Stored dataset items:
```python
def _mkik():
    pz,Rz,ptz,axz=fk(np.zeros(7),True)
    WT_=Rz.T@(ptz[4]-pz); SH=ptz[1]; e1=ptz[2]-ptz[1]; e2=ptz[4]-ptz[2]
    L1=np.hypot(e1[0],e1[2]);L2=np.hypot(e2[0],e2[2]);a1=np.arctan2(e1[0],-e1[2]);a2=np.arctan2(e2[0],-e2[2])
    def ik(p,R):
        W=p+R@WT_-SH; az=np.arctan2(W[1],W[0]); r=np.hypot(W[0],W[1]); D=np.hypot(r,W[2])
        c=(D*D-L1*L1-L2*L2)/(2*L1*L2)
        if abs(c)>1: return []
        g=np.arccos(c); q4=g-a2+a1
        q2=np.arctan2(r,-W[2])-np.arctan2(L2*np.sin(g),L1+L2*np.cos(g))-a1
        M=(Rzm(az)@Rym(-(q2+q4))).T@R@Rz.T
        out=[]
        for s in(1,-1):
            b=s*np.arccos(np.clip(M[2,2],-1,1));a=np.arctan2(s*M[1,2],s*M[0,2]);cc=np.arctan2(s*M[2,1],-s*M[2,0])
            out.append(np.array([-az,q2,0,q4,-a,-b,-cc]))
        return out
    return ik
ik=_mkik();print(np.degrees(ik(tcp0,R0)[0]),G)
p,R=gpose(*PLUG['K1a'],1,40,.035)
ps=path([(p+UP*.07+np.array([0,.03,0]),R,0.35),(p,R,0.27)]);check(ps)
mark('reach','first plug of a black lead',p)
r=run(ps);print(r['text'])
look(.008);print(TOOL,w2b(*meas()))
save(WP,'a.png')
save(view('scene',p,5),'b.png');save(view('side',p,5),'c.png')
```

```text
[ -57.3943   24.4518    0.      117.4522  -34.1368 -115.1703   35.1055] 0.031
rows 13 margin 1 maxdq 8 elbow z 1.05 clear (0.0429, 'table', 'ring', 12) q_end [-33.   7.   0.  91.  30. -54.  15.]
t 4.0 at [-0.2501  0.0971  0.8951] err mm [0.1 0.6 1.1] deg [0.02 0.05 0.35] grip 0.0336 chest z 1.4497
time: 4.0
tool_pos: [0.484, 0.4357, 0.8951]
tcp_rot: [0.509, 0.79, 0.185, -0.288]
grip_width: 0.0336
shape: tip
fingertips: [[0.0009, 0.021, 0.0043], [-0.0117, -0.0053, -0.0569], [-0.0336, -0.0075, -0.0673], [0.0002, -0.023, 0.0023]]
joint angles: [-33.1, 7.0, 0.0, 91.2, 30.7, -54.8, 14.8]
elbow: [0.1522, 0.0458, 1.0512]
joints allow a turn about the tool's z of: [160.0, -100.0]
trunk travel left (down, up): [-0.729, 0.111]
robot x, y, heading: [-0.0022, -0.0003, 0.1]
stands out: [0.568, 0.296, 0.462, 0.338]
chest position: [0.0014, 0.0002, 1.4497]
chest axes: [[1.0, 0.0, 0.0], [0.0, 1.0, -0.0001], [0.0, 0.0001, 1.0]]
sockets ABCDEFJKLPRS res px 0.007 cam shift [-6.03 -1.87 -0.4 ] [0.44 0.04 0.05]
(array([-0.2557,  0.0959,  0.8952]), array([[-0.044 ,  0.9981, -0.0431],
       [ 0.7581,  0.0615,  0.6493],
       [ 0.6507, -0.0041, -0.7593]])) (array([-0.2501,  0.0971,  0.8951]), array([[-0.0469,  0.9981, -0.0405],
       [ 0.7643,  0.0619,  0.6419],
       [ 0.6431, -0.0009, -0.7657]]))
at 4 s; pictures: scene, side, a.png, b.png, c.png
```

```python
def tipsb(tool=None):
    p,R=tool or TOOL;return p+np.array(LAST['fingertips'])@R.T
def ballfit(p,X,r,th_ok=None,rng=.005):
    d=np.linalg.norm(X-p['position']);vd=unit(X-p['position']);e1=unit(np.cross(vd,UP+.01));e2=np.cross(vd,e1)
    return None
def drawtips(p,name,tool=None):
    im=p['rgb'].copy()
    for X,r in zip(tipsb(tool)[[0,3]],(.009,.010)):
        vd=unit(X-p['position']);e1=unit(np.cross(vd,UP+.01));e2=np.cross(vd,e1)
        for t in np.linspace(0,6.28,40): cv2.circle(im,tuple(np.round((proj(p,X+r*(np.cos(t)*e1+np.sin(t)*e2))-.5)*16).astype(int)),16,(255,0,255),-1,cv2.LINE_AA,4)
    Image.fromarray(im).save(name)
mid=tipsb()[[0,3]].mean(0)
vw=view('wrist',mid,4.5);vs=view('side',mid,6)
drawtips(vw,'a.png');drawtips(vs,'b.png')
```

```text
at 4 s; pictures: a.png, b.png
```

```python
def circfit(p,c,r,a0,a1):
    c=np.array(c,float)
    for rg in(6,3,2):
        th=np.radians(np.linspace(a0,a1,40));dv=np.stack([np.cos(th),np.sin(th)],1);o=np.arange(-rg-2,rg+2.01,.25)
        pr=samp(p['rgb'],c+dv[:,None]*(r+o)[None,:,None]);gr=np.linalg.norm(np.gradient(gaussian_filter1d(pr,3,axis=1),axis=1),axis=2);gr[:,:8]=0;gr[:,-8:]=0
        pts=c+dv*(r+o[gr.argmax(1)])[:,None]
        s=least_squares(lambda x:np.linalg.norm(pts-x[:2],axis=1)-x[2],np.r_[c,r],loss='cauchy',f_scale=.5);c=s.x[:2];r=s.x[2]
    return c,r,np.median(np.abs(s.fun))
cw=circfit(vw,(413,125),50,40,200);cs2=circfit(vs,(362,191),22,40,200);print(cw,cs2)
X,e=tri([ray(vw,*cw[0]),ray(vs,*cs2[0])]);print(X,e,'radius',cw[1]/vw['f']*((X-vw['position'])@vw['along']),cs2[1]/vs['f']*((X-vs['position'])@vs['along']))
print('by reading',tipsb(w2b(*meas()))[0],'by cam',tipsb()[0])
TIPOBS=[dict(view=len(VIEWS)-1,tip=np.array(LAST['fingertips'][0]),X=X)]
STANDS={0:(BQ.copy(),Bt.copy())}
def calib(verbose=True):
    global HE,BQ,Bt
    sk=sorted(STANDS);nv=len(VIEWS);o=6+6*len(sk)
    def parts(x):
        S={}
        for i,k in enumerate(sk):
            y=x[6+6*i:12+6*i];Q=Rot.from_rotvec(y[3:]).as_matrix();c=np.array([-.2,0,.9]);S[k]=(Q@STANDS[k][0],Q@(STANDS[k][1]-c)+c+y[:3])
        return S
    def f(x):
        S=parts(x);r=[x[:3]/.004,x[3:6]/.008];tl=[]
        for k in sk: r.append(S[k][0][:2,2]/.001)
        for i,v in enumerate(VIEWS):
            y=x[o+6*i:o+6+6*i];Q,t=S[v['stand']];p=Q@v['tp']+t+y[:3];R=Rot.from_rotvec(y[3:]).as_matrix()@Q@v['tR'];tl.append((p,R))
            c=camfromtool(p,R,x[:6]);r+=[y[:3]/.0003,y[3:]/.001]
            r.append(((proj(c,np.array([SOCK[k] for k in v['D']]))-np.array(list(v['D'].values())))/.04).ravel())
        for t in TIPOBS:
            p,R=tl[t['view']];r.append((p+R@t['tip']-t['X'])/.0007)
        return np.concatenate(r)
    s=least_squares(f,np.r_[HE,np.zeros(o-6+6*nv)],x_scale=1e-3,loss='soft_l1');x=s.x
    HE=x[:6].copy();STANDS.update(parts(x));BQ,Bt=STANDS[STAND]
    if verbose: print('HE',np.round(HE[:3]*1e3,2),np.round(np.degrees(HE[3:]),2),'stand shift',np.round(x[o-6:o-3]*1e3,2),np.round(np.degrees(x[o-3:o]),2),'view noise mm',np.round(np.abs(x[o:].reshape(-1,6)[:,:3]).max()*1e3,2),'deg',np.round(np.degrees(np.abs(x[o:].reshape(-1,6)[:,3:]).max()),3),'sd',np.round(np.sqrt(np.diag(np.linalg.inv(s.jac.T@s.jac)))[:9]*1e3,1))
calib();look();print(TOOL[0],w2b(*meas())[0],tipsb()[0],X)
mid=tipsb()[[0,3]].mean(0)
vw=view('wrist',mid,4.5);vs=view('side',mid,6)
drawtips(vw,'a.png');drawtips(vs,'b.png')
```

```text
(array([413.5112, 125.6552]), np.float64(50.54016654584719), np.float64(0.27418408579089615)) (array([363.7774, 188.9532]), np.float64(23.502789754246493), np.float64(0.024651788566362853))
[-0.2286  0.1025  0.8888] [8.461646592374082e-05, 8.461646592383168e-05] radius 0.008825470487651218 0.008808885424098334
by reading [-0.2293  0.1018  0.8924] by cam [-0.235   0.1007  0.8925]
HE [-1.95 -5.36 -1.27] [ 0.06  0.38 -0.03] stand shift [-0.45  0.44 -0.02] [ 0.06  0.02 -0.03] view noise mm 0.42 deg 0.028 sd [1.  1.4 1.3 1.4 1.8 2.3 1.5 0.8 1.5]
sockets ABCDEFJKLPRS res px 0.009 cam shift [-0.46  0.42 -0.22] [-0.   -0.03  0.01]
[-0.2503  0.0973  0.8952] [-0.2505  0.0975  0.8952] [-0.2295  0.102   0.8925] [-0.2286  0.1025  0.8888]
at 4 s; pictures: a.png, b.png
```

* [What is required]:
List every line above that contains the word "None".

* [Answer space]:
def tipsb(tool=None):
def ballfit(p,X,r,th_ok=None,rng=.005):
    return None
def drawtips(p,name,tool=None):
        pr=samp(p['rgb'],c+dv[:,None]*(r+o)[None,:,None]);gr=np.linalg.norm(np.gradient(gaussian_filter1d(pr,3,axis=1),axis=1),axis=2);gr[:,:8]=0;gr[:,-8:]=0
        pts=c+dv*(r+o[gr.argmax(1)])[:,None]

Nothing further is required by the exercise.